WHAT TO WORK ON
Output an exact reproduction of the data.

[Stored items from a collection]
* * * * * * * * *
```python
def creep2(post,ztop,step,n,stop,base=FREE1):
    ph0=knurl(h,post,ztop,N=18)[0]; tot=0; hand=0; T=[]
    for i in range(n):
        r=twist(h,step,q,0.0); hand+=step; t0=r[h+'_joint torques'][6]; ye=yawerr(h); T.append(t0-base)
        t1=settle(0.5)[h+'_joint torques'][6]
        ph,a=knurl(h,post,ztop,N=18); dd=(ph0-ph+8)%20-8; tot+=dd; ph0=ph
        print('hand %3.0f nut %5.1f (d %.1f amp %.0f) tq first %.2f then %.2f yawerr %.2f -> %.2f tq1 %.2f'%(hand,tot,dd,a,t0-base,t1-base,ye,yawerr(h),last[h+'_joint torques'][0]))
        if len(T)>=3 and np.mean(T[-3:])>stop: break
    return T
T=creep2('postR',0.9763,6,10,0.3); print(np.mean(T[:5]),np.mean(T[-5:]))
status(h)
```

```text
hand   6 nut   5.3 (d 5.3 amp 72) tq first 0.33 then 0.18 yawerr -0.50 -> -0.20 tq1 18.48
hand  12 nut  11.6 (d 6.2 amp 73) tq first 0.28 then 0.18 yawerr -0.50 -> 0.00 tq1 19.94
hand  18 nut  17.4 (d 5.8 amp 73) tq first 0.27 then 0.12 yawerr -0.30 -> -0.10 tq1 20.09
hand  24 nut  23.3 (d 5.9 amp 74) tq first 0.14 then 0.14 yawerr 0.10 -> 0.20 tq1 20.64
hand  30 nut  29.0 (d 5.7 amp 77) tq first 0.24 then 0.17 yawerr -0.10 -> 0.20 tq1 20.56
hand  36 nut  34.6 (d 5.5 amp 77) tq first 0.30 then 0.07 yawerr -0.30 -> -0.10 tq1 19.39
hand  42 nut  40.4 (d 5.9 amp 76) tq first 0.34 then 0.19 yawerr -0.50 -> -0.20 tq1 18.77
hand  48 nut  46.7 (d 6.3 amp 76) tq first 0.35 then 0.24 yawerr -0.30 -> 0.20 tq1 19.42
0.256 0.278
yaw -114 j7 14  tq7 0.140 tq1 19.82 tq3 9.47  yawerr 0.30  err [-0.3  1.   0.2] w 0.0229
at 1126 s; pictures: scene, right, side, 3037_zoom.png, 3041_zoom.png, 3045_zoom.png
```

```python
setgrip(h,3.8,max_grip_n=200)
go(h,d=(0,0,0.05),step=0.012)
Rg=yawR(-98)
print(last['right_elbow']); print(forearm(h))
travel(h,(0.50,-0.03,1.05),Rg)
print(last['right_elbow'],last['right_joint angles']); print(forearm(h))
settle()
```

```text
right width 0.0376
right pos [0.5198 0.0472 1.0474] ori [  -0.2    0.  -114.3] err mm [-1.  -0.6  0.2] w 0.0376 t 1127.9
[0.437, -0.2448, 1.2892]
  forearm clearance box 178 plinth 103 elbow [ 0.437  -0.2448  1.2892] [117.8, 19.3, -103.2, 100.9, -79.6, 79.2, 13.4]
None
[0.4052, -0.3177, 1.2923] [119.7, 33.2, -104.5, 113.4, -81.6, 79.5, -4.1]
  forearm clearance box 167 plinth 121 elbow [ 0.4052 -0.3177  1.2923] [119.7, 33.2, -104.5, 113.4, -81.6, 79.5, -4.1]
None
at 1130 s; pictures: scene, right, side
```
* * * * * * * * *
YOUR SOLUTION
```python
def creep2(post,ztop,step,n,stop,base=FREE1):
    ph0=knurl(h,post,ztop,N=18)[0]; tot=0; hand=0; T=[]
    for i in range(n):
        r=twist(h,step,q,0.0); hand+=step; t0=r[h+'_joint torques'][6]; ye=yawerr(h); T.append(t0-base)
        t1=settle(0.5)[h+'_joint torques'][6]
        ph,a=knurl(h,post,ztop,N=18); dd=(ph0-ph+8)%20-8; tot+=dd; ph0=ph
        print('hand %3.0f nut %5.1f (d %.1f amp %.0f) tq first %.2f then %.2f yawerr %.2f -> %.2f tq1 %.2f'%(hand,tot,dd,a,t0-base,t1-base,ye,yawerr(h),last[h+'_joint torques'][0]))
        if len(T)>=3 and np.mean(T[-3:])>stop: break
    return T
T=creep2('postR',0.9763,6,10,0.3); print(np.mean(T[:5]),np.mean(T[-5:]))
status(h)
```

```text
hand   6 nut   5.3 (d 5.3 amp 72) tq first 0.33 then 0.18 yawerr -0.50 -> -0.20 tq1 18.48
hand  12 nut  11.6 (d 6.2 amp 73) tq first 0.28 then 0.18 yawerr -0.50 -> 0.00 tq1 19.94
hand  18 nut  17.4 (d 5.8 amp 73) tq first 0.27 then 0.12 yawerr -0.30 -> -0.10 tq1 20.09
hand  24 nut  23.3 (d 5.9 amp 74) tq first 0.14 then 0.14 yawerr 0.10 -> 0.20 tq1 20.64
hand  30 nut  29.0 (d 5.7 amp 77) tq first 0.24 then 0.17 yawerr -0.10 -> 0.20 tq1 20.56
hand  36 nut  34.6 (d 5.5 amp 77) tq first 0.30 then 0.07 yawerr -0.30 -> -0.10 tq1 19.39
hand  42 nut  40.4 (d 5.9 amp 76) tq first 0.34 then 0.19 yawerr -0.50 -> -0.20 tq1 18.77
hand  48 nut  46.7 (d 6.3 amp 76) tq first 0.35 then 0.24 yawerr -0.30 -> 0.20 tq1 19.42
0.256 0.278
yaw -114 j7 14  tq7 0.140 tq1 19.82 tq3 9.47  yawerr 0.30  err [-0.3  1.   0.2] w 0.0229
at 1126 s; pictures: scene, right, side, 3037_zoom.png, 3041_zoom.png, 3045_zoom.png
```

```python
setgrip(h,3.8,max_grip_n=200)
go(h,d=(0,0,0.05),step=0.012)
Rg=yawR(-98)
print(last['right_elbow']); print(forearm(h))
travel(h,(0.50,-0.03,1.05),Rg)
print(last['right_elbow'],last['right_joint angles']); print(forearm(h))
settle()
```

```text
right width 0.0376
right pos [0.5198 0.0472 1.0474] ori [  -0.2    0.  -114.3] err mm [-1.  -0.6  0.2] w 0.0376 t 1127.9
[0.437, -0.2448, 1.2892]
  forearm clearance box 178 plinth 103 elbow [ 0.437  -0.2448  1.2892] [117.8, 19.3, -103.2, 100.9, -79.6, 79.2, 13.4]
None
[0.4052, -0.3177, 1.2923] [119.7, 33.2, -104.5, 113.4, -81.6, 79.5, -4.1]
  forearm clearance box 167 plinth 121 elbow [ 0.4052 -0.3177  1.2923] [119.7, 33.2, -104.5, 113.4, -81.6, 79.5, -4.1]
None
at 1130 s; pictures: scene, right, side
```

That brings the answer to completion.